[OT]Re: Browser Plugin 3.0 update

Richard A. O'Keefe ok at atlas.otago.ac.nz
Thu Mar 29 22:16:47 UTC 2001


Ned Konz <ned at bike-nomad.com> wrote:
	It's really just programmer laziness that makes us see URL's as a mirror of 
	file systems, anyway... 

Not true.  file: URI's *are* a mirror of file systems,
and ftp: URI's don't strictly speaking *have* to be (an FTP server is at
liberty to interpret "directory" names and "file" names as it wishes,
even to use a noise diode to consult the spirit of its dead grandfather)
but in practice almost always *is*.

mailto: and news: URI's don't look like file system references,
but http: ones do, and the model of file: and ftp: is hard to ignore.

The amount of documentation you have to read to really understand what
goes on in a web server is daunting, and I would regard the direct
mapping from URIs to file names that servers make so very easy to set up
as "beginners showing a proper humility and dread".

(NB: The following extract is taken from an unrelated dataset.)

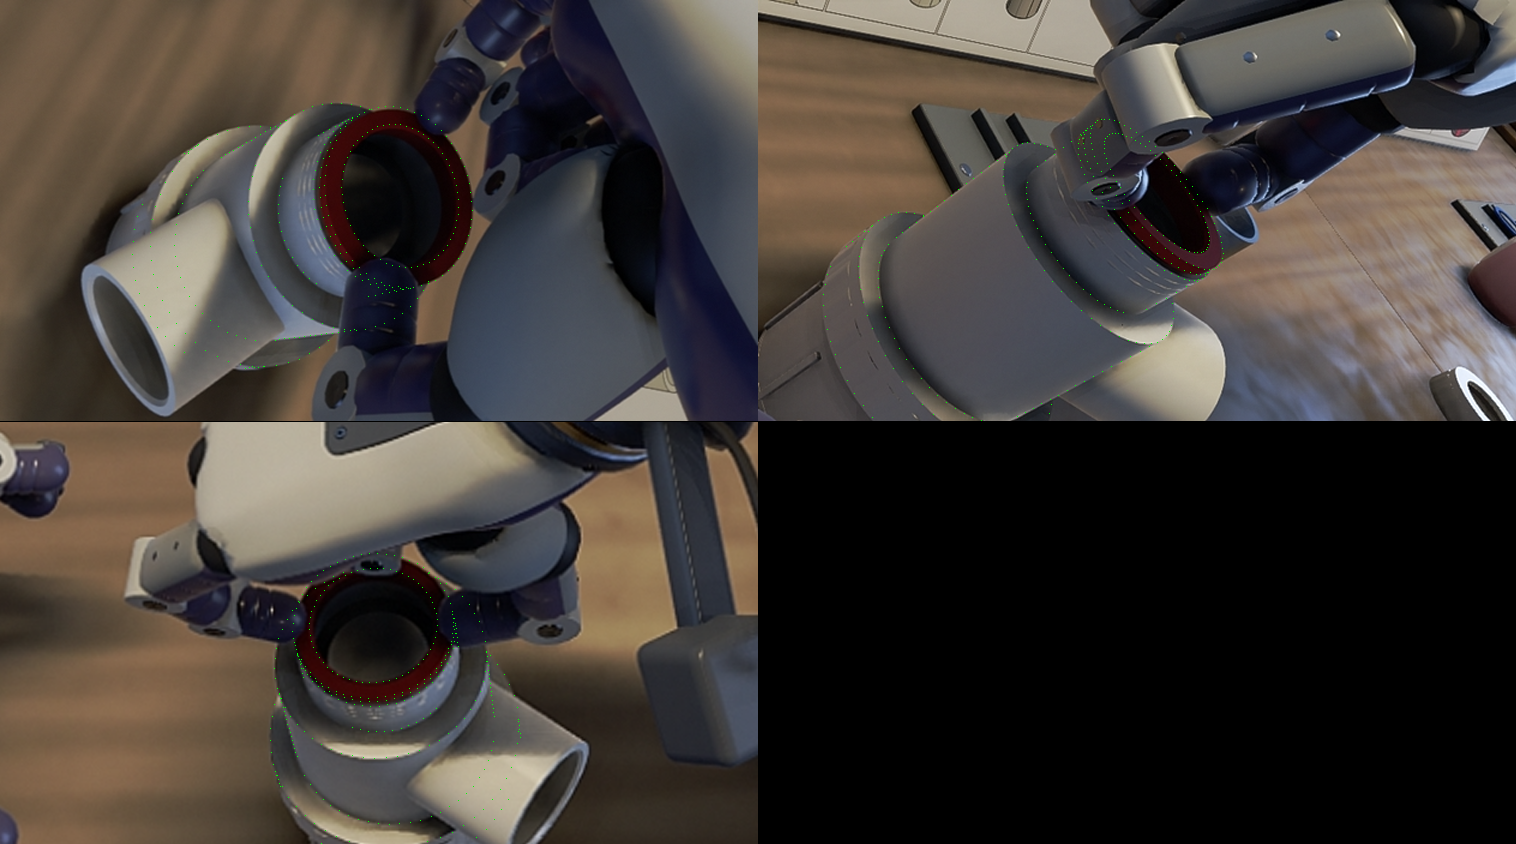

It's certain evidence that a company claiming to be web experts aren't,
as is syntactically illegal HTML, but Joe T. Web-Admin (T for Trainee)
can be forgiven a lot.

Mind you, if you open file:$cwd/foo with Amaya (the W3C's own browser),
it will completely fail to notice that foo's content is HTML.  You'd
think the "<!DOCTYPE" line was a pretty good clue, but now, and there
is no way to force it to open a file as HTML.

	I'd rather not know how you've organized your web server's file
	system.  Just give me a clean, unchanging URI space that I can
	bookmark.  Free of implementation details (.html/.gif/.jpg extensions,
	server names, .cgi/.jsp, etc.).
	
I don't care how the file system is organised, but I ***do*** appreciate
a clue about what I'll see if I follow a link.  A link to a .htm file is
one thing and a link to a .pdf file is another, and I'd like to know the
difference *before* I go there.  This is why I'd rather .csi, .asp, .jsp
things were labelled according to what kind of document I'll end up with.

(Yes, I am familiar with the HTML standards, and know that you can put
the information in the anchor.  Thing is, what the web browser knows
about the link, it doesn't tell, except for the text of the URI.)